Thursday, 23 June 2011

About a Miniature Schnauzer

I asked every Christmas for a dog and never got one. I never called Childline but I'm pretty sure they would have been disgusted at the cruel treatment I suffered at the hands of my puppy-denying parents. Those kinds of things can scar a kid, you know.

When I moved into my own house last year I knew it was only a matter of time before I succumbed and bought a dog of my own finally. So at the beginning of January this year, I found myself standing in the kitchen of a miniature schnauzer breeder; a fluffball in my hands that was squeaking at me. And I believed it to be squeaking "BUY ME, crazy lady! BUY ME NOW."

Master manipulator

When I went to visit him again a few weeks later he had changed a bit. Squeakiness had developed into cheekiness. Fresh from a LOST marathon, I decided to name him Sawyer, and unbeknownst to me at the time, face a lifetime of blank looks when I tell people his name. (Obviously no-one in my town watched it. Fooooools).

The day I finally brought Sawyer home, he immediately peed in the living room and pooed in the kitchen. I wanted to cry a bit. My house needs to be impeccably tidy or the earth will explode and all my family will die. (It's true).

'This looks like a clean floor... how about I mess it up for you FOREVER, LULZ!1'

Sadly getting a puppy led to all sorts of not at all patronising comments such as 'you must be feeling maternal'. Not to mention people calling me Sawyer's 'mummy'. To clarify:
  • A dog is not a baby.
  • ...or a baby substitute.
  • I got a dog because I wanted one. Not to fulfil some kind of yearning for a child, which apparently, at age 31, I am supposed to have. (I don't).
  • I am not the dog's MOTHER. I did not give birth to the dog. If I had I'm sure I would be in some lab at this point. (Laboratory, that is. Not labrador.)

The best dog I ever knew belonged to my Uncle (on account of the aforementioned not-being-allowed-my-own-dog thing). He was a golden retriever named Dusty, a big lump of manic fun who enjoyed running up and down the fields, bouncing about in barns and stables, taking a dip in the ditch... basically anything that got him muddy from nose to tail. He died in 2003 and forever more shall be The Dog That All Other Dogs Have To Live Up To.

Therefore any time Saywer misbehaves, he is sternly told "Dusty wouldn't have done that." (I'm not entirely sure that puppies can be put on a guilt trip but my God, I try.) It's times like that that I conveniently forget the time I stupidly set my lunch down on the floor and Dusty ran off with it in his mouth, or how he used to jump on top of me after a trip through the ditch, covering me in mud, or the time as a puppy he was sick all over the carpet. I don't tell Sawyer and HE DOESN'T NEED TO KNOW, okay?

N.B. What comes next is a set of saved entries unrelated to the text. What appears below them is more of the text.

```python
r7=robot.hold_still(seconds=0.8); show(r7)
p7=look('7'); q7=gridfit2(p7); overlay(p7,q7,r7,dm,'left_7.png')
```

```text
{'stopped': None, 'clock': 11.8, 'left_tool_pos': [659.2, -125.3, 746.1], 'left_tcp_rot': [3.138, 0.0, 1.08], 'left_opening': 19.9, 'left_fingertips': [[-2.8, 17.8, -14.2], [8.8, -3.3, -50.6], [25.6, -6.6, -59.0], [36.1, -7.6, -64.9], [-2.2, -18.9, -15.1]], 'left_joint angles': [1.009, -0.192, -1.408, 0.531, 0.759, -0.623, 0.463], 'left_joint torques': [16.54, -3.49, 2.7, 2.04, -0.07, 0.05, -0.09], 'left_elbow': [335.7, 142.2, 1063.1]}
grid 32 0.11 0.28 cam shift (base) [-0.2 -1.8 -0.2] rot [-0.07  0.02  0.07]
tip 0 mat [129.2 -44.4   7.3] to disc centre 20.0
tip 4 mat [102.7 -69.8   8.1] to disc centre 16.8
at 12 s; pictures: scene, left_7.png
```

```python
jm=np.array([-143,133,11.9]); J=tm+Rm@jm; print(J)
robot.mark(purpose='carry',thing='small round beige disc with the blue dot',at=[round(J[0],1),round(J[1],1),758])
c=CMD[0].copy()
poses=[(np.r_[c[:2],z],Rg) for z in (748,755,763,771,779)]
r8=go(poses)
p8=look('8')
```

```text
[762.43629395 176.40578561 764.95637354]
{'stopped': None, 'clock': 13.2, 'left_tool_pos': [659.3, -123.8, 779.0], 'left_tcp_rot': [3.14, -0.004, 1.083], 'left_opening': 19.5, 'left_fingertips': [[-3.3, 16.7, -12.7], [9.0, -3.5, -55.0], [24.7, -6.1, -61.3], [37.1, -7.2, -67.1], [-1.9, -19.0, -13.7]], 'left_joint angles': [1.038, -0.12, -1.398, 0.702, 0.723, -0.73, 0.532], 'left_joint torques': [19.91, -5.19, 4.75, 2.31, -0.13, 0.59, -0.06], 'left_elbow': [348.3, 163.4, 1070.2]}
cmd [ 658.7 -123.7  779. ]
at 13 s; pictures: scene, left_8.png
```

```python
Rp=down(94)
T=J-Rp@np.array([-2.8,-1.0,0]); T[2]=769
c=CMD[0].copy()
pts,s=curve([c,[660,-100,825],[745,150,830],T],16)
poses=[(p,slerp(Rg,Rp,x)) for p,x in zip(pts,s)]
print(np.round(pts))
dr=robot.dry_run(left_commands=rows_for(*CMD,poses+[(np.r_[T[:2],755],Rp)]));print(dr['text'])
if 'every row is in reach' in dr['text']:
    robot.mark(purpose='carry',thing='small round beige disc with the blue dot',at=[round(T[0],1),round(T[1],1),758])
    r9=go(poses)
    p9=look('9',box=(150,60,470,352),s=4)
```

His list of crimes and misdemeanours are many. A sample:

1) He has wrecked 2 sofa throws. Now I might have to go to IKEA for another one, and I may get lost amongst all the flatpack.

2) He is incapable of seeing a shoe without chewing it/dragging across the living room. And I have spent at least £10 on some of those shoes.

3) Having seen him try to grab my credit card off the table a couple of days ago, I am 99% sure he was the fraudster that spent over £1000 on my card recently. If he takes himself off to Hamburg to see the David Haye fight on 2nd July with 6 other tickets, I will know I've rumbled him.

4) He prevents me from having a lie-in at the weekends because I have to get up and feed him. Admittedly this means I get to see all of Saturday Kitchen, which I have a weird affection for.

5) He embarrasses me frequently. Oh, the embarrassment. Bark bark bark bark bark bark. At the neighbours, at people in the park, on the street, at the groomers, at friends and family, at people walking past the window. He will bark at anybody, the attention-seeking little git. Also embarrassing was 6 weeks of Puppy School. Although, to be fair that wasn't really his fault. I don't hold him responsible for the weekly torment of having to get up in front of a large group of people to show off all the things my dog was supposed to learn that week but did not.

6) Lastly, and worst of all - he makes me interact with other. human. beings. The horror. Turns out that humans gravitate towards puppies - I failed to realise this before buying one. Now I'm forced to make conversation with members of the general public when Sawyer and I are out walking. Yes, he's cute. Yes, I suppose your snotty-nosed kid can stroke him. Now please leave me alone because this animal's barking is doing my head in and all I want to do is go home and hope he goes to sleep very, very soon.

So yes, he's a total pain in the arse. But look at the face! He makes me laugh (almost) every day, and he's an awesome hot water bottle to boot.

I found a quote which seems apt to end on.

'Whoever said you can't buy happiness forgot little puppies'.